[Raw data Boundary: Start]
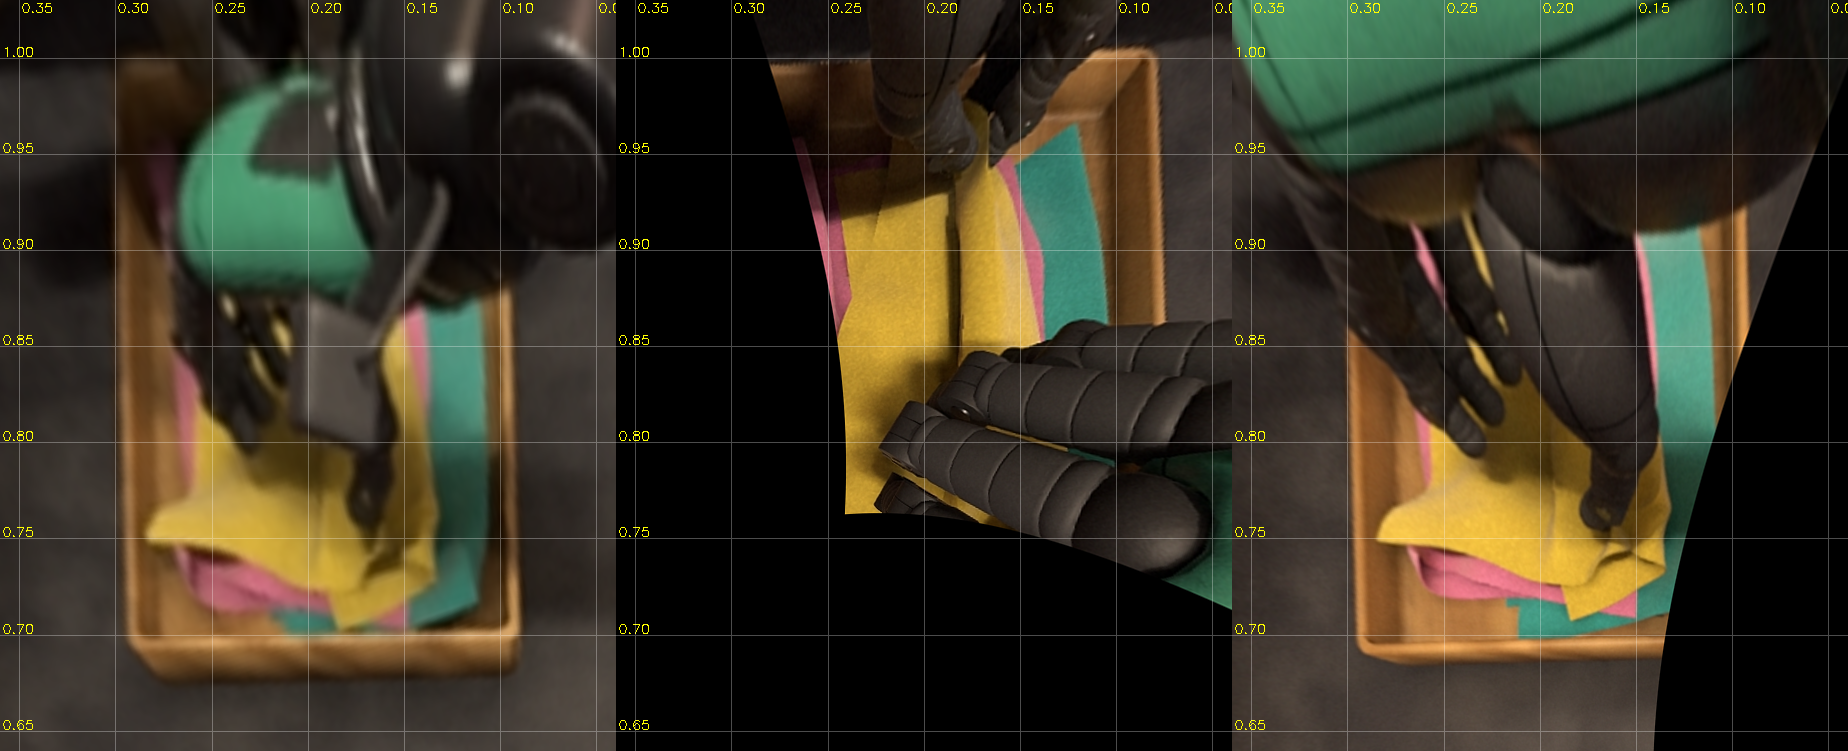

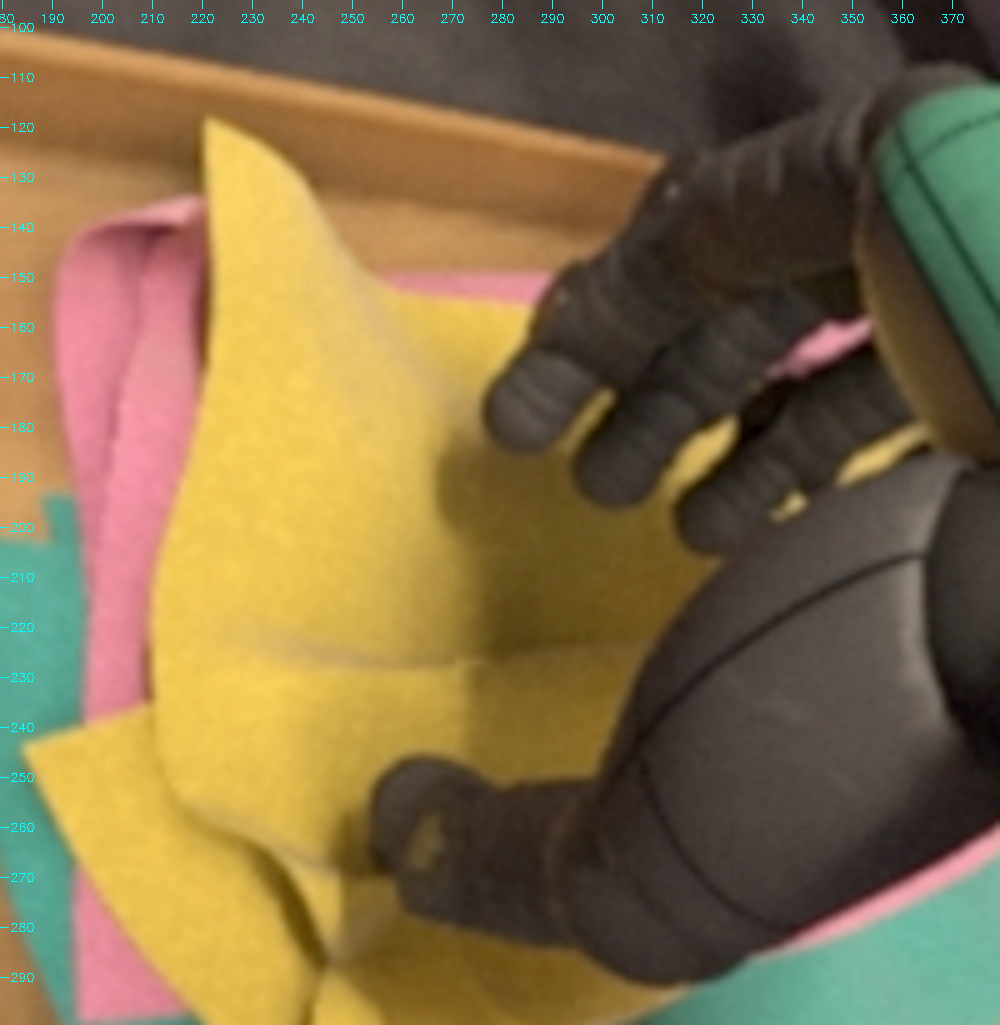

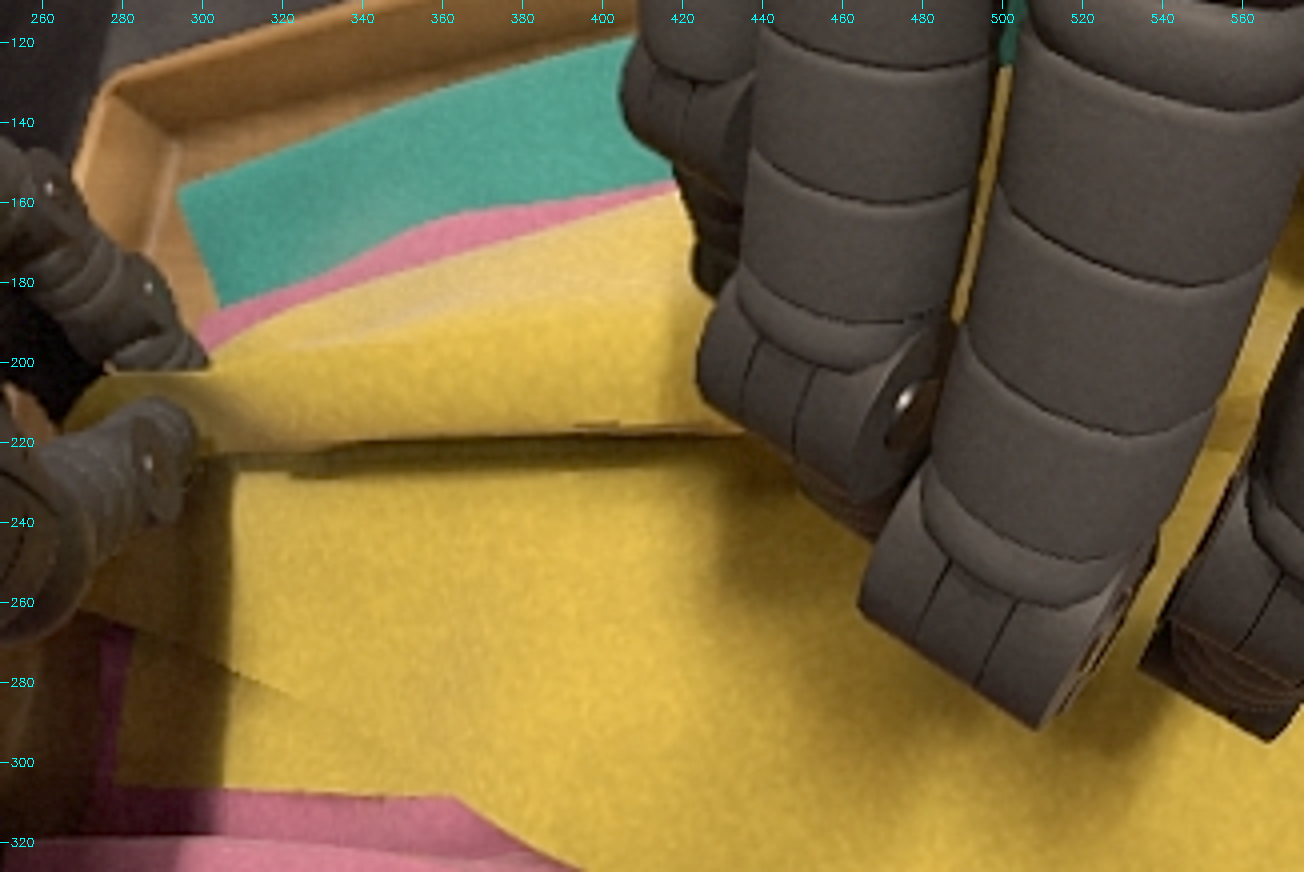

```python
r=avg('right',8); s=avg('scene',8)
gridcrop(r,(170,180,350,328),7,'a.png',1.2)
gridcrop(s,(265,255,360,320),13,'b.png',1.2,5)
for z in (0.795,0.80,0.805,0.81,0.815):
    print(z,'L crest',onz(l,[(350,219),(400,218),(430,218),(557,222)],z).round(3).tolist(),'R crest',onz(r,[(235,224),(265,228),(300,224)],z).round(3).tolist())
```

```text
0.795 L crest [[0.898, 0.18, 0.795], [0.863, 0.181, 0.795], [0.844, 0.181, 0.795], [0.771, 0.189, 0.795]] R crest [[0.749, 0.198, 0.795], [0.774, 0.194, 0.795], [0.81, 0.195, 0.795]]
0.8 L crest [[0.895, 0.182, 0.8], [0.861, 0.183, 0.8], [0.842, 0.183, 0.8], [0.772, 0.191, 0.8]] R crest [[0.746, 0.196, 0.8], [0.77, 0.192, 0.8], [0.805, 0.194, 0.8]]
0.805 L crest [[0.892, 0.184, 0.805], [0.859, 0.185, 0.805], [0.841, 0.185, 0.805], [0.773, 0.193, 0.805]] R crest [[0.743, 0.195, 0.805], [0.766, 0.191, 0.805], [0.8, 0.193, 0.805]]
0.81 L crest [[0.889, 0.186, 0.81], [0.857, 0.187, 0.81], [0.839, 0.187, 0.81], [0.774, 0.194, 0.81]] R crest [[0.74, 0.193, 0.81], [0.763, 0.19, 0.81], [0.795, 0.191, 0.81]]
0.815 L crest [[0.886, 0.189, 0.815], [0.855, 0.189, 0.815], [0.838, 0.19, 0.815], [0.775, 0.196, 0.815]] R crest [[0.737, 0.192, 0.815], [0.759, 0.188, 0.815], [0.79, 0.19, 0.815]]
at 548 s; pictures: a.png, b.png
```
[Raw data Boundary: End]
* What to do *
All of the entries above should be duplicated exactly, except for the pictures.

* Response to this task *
```python
r=avg('right',8); s=avg('scene',8)
gridcrop(r,(170,180,350,328),7,'a.png',1.2)
gridcrop(s,(265,255,360,320),13,'b.png',1.2,5)
for z in (0.795,0.80,0.805,0.81,0.815):
    print(z,'L crest',onz(l,[(350,219),(400,218),(430,218),(557,222)],z).round(3).tolist(),'R crest',onz(r,[(235,224),(265,228),(300,224)],z).round(3).tolist())
```

```text
0.795 L crest [[0.898, 0.18, 0.795], [0.863, 0.181, 0.795], [0.844, 0.181, 0.795], [0.771, 0.189, 0.795]] R crest [[0.749, 0.198, 0.795], [0.774, 0.194, 0.795], [0.81, 0.195, 0.795]]
0.8 L crest [[0.895, 0.182, 0.8], [0.861, 0.183, 0.8], [0.842, 0.183, 0.8], [0.772, 0.191, 0.8]] R crest [[0.746, 0.196, 0.8], [0.77, 0.192, 0.8], [0.805, 0.194, 0.8]]
0.805 L crest [[0.892, 0.184, 0.805], [0.859, 0.185, 0.805], [0.841, 0.185, 0.805], [0.773, 0.193, 0.805]] R crest [[0.743, 0.195, 0.805], [0.766, 0.191, 0.805], [0.8, 0.193, 0.805]]
0.81 L crest [[0.889, 0.186, 0.81], [0.857, 0.187, 0.81], [0.839, 0.187, 0.81], [0.774, 0.194, 0.81]] R crest [[0.74, 0.193, 0.81], [0.763, 0.19, 0.81], [0.795, 0.191, 0.81]]
0.815 L crest [[0.886, 0.189, 0.815], [0.855, 0.189, 0.815], [0.838, 0.19, 0.815], [0.775, 0.196, 0.815]] R crest [[0.737, 0.192, 0.815], [0.759, 0.188, 0.815], [0.79, 0.19, 0.815]]
at 548 s; pictures: a.png, b.png
```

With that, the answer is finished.